Geographic expansion, as I noted there, is a fundamental axis of economic recovery and development. Recovery after the Long Depression of the 1870s was in part powered by the rise of the large-scale industrial city that grew up around raw materials, ports, and railroads, expanding outward along its early street-car lines. While many see the rise of Keynesian spending (particularly World War II spending) as key to U.S. recovery from the Great Depression of the 1930s, post-war recovery was propelled by the rise of another era of geographic expansion - the rise of the Sunbelt and the massive growth of auto-oriented suburbia. Demand for cars surged to move workers between home and work. And suburban houses all had to be filled with the refrigerators, washing machines, dryers, television sets, and consumer appliances rolling off America’s assembly lines. This post-war auto-oriented “fordist” development model worked to ensure that mass production and mass consumption could grow together fueling the expansion of America’s great golden era.
But fordism has come smack up against its limits.
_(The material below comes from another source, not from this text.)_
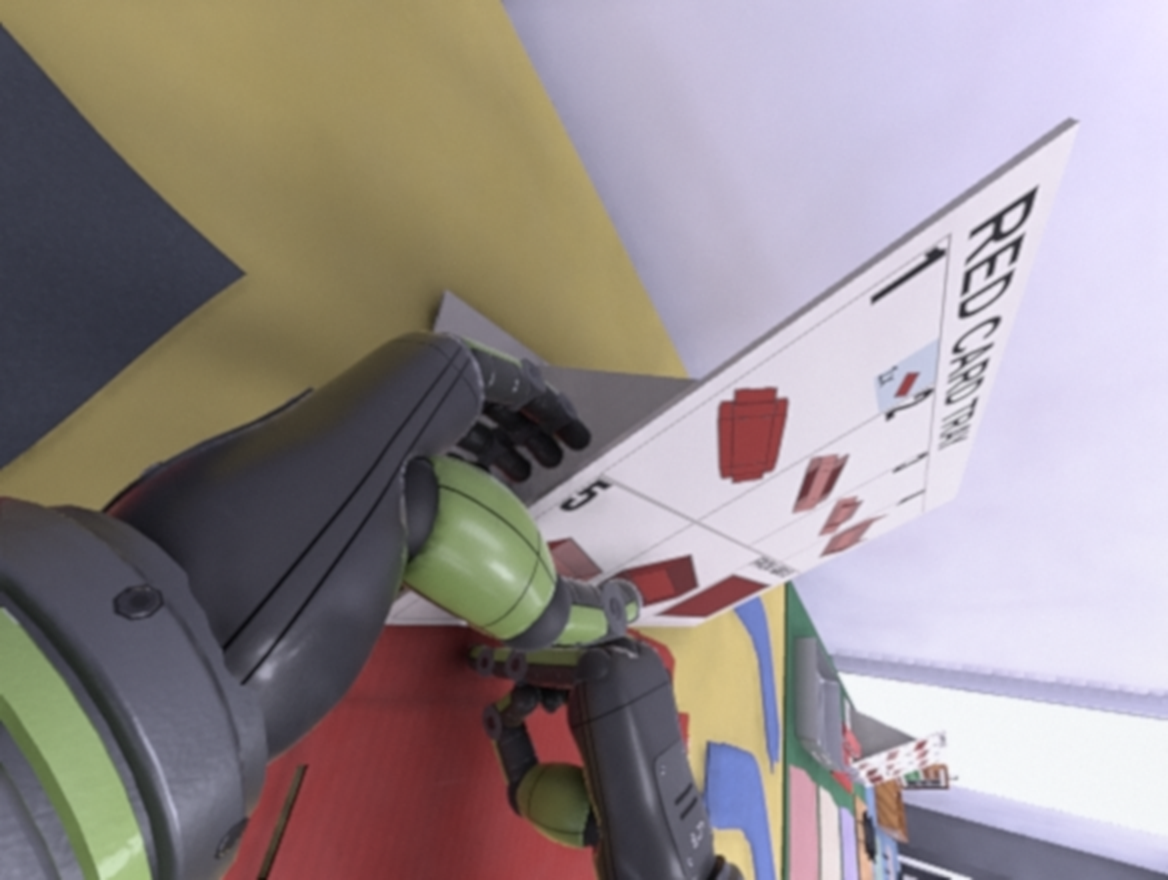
It’s cheaper to produce many industrial goods off-shore, and the geography of post-war suburbia stretched to its breaking point. It may well be impossible for sustained recovery to come from breathing life back into the banks, auto companies, and suburban-oriented development model. A new period of geographic expansion – or what geographers term a “new spatial fix” – may well be needed to spur a renewed era of economic growth and development.
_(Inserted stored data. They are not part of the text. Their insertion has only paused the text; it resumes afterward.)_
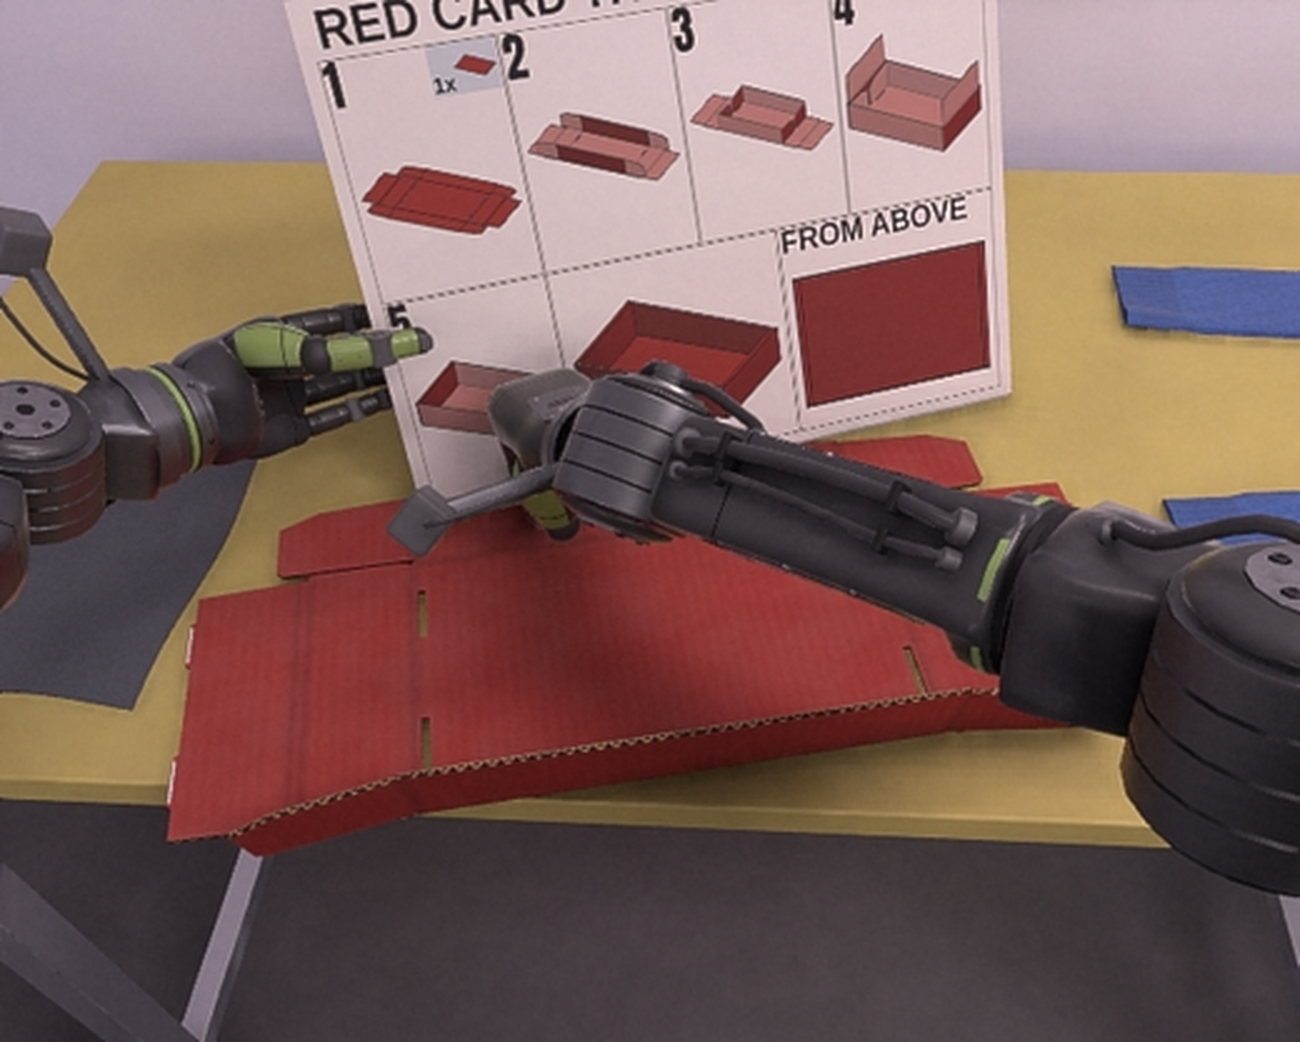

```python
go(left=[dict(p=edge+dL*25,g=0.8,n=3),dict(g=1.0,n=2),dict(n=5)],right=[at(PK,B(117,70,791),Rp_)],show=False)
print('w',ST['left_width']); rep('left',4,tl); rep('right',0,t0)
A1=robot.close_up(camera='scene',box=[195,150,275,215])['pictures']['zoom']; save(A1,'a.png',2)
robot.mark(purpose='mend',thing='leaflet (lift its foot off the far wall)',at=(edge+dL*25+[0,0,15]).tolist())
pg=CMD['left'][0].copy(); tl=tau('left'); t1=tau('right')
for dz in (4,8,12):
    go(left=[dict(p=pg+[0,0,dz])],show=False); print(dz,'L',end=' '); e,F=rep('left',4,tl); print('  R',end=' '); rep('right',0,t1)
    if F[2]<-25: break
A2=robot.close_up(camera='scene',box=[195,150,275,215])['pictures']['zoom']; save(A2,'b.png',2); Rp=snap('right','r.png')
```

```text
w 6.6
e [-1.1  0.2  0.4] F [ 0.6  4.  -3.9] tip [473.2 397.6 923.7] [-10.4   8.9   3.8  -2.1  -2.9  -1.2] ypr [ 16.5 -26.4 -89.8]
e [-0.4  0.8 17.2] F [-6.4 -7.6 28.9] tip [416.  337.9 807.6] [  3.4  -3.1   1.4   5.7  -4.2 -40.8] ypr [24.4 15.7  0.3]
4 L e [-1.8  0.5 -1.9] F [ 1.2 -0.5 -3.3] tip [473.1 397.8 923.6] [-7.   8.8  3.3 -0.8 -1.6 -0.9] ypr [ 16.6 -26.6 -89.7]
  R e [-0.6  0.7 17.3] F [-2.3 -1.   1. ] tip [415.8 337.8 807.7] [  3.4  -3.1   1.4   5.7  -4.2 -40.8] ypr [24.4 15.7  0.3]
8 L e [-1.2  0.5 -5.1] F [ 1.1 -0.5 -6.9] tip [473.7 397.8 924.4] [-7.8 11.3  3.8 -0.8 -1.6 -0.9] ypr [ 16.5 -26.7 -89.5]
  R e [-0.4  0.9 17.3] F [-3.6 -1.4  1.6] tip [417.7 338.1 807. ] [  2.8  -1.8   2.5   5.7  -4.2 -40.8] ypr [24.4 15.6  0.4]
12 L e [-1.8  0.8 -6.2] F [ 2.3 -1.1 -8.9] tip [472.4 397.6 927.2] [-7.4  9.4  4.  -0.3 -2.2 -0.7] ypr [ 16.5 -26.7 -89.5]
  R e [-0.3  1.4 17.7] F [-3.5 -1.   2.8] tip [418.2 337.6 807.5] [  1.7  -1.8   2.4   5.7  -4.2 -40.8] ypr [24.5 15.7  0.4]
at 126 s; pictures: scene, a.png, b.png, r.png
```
The history of capitalist development is the history of the more expansive and intensive use of space. Post-war suburbs, the rise of larger metropolitan areas, the development of multi-nodal regions with edge cities as well as downtown cores are part and parcel of this process of geographic development. It’s a mistake to consider suburban sprawl a backward step (as some do), and to see only more compact urban style back-to-the-city development as a path to the future. The rise of the mega-region is the cornerstone of a new, more intensive and more expansive use of space.
New periods of geographic expansion require new systems of infrastructure. Ever since the days of the canals, the early railroad, and streetcar suburbs, we’ve seen how infrastructure and transportation systems work to spur new patterns economic and regional development. The streetcar expanded the boundaries of the late 19th and early 20th century city, while the railroad moved goods and people between them. The automobile enabled workers to move to the suburbs and undertake far greater commutes, expanding the geographic landscape still further.
Mega-regions, if they are to function as integrated economic units, require better, more effective, and faster ways move goods, people, and ideas. High-speed rail accomplishes that, and it also provides a framework for future in-fill development along its corridors. Just as development filled in along the early street-car lines and the post-war highways, high-speed rail will encourage denser, more compact, and concentrated development with growth filling in along its routes over time. Spain’s new high-speed rail link between Barcelona and Madrid not only massively reduced commuting times between these two great Spanish cities, according to a recent New York Times report, it has also helped revitalize several declining locations along the line.
It’s time to start thinking of our transit and infrastructure projects less in political terms and more as a set of strategic investments that are fundamental to the speed and scope of our economic recovery and to the emerging shape of the economy, society, and communities of the future.